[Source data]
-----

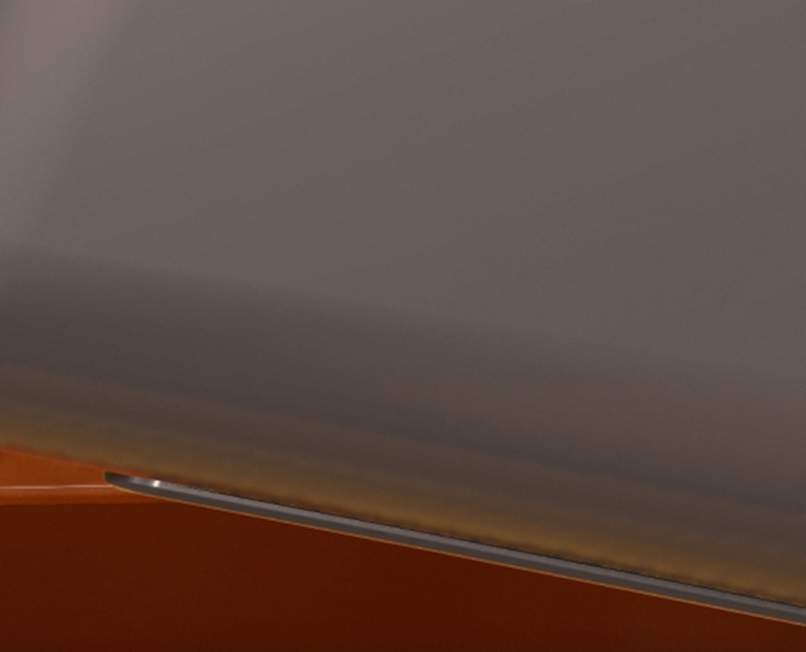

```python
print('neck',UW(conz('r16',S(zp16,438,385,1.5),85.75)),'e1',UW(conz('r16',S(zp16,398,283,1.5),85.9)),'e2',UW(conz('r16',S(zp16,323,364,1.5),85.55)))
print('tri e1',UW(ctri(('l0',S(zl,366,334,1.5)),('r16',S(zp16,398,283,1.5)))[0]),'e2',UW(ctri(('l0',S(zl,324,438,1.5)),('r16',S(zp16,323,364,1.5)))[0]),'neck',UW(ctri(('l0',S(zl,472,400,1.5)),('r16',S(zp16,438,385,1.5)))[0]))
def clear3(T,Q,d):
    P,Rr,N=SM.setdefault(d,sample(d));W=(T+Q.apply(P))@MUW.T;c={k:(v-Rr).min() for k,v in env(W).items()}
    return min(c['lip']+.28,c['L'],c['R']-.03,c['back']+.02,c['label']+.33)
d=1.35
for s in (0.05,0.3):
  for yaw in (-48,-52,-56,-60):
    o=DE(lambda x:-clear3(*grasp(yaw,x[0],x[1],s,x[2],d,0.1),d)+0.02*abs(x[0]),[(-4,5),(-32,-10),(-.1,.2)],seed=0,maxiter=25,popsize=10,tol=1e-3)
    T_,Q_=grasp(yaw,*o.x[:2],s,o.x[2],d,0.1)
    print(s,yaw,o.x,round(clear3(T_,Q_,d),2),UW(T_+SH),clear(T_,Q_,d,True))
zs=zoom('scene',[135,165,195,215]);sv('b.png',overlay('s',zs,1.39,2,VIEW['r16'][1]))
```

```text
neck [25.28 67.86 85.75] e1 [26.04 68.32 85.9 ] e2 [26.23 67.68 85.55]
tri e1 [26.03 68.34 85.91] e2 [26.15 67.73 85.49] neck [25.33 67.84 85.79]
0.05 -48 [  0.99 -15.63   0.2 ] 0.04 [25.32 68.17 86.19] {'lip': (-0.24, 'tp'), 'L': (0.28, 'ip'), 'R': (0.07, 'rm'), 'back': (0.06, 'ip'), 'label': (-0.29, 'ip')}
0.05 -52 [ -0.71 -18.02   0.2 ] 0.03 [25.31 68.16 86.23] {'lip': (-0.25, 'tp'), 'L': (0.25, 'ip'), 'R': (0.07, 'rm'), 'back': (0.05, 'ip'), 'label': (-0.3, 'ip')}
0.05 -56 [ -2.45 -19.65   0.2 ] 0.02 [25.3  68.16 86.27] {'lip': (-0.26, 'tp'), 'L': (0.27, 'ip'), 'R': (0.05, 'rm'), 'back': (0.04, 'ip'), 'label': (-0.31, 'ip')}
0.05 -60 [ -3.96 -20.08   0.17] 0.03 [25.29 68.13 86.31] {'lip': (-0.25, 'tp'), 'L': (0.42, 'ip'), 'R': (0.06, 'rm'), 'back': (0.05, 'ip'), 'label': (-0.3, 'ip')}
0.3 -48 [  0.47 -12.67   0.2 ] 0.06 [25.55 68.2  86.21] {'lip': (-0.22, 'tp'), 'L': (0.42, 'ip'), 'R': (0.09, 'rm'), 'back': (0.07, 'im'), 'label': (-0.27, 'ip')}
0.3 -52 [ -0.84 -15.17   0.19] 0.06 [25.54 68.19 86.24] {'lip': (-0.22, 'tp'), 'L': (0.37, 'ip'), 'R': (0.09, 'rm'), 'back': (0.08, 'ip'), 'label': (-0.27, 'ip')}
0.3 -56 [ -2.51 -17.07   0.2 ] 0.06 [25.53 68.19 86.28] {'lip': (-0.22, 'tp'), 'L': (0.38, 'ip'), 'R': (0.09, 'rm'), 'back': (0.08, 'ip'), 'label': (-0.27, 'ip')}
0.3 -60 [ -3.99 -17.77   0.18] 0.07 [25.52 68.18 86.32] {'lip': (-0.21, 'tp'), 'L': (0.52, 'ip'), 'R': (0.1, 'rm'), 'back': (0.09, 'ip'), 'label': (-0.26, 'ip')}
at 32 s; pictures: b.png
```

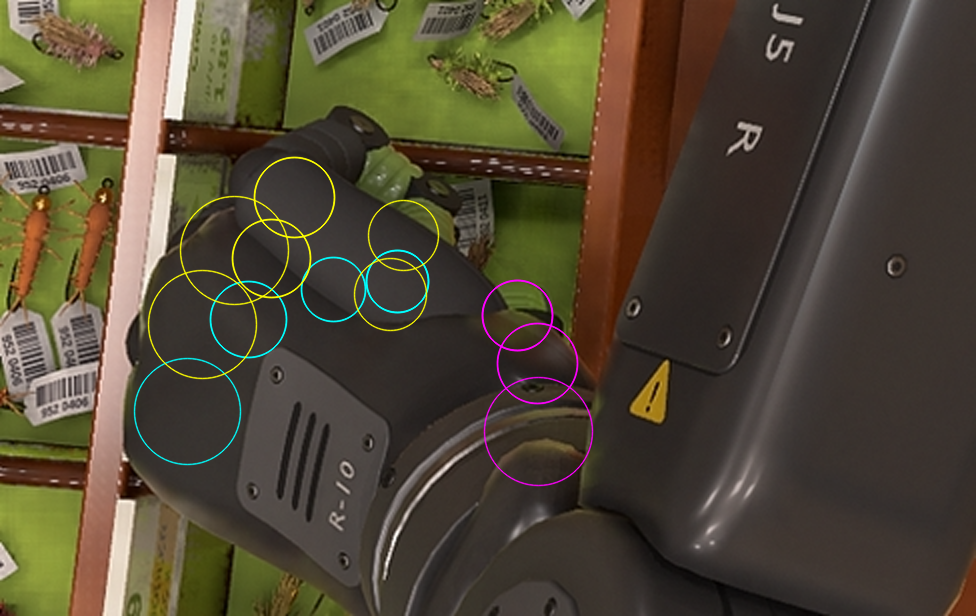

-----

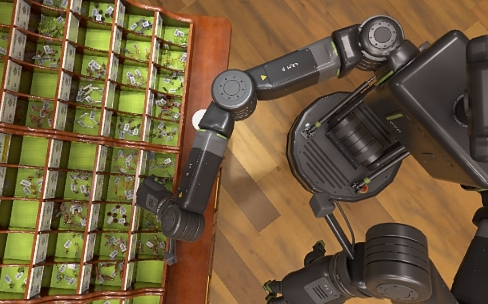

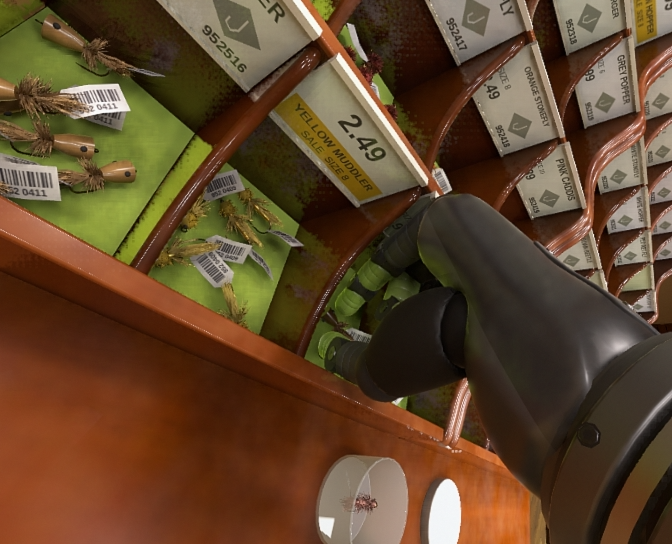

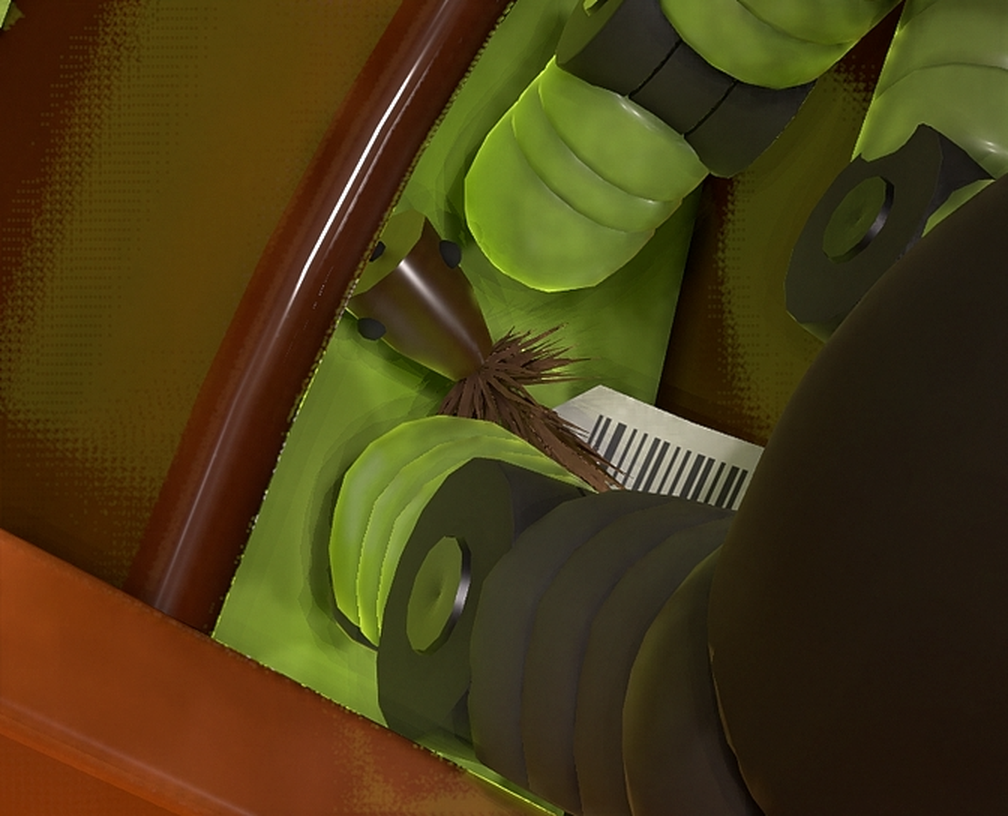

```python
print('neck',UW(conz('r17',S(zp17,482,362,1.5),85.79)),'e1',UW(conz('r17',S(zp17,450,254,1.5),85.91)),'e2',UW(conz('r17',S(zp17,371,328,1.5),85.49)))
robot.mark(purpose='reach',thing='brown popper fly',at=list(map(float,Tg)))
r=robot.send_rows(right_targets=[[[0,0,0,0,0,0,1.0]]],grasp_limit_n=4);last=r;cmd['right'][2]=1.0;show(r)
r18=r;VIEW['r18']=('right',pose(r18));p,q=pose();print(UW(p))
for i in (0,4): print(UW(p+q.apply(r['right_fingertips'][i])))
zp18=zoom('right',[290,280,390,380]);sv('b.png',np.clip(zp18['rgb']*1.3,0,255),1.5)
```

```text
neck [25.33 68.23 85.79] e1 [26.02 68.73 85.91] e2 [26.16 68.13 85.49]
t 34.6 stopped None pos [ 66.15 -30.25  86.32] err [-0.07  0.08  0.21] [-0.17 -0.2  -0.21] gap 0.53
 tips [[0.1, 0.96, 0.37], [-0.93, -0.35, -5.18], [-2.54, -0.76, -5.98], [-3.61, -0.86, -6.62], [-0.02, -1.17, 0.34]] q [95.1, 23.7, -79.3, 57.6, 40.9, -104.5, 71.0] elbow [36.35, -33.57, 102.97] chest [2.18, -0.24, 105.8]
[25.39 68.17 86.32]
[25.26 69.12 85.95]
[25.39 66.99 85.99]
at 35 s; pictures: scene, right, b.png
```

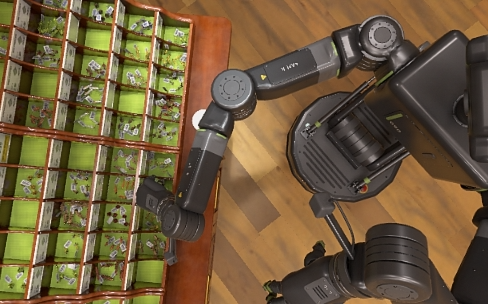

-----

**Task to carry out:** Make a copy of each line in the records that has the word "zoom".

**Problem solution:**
zs=zoom('scene',[135,165,195,215]);sv('b.png',overlay('s',zs,1.39,2,VIEW['r16'][1]))
zp18=zoom('right',[290,280,390,380]);sv('b.png',np.clip(zp18['rgb']*1.3,0,255),1.5)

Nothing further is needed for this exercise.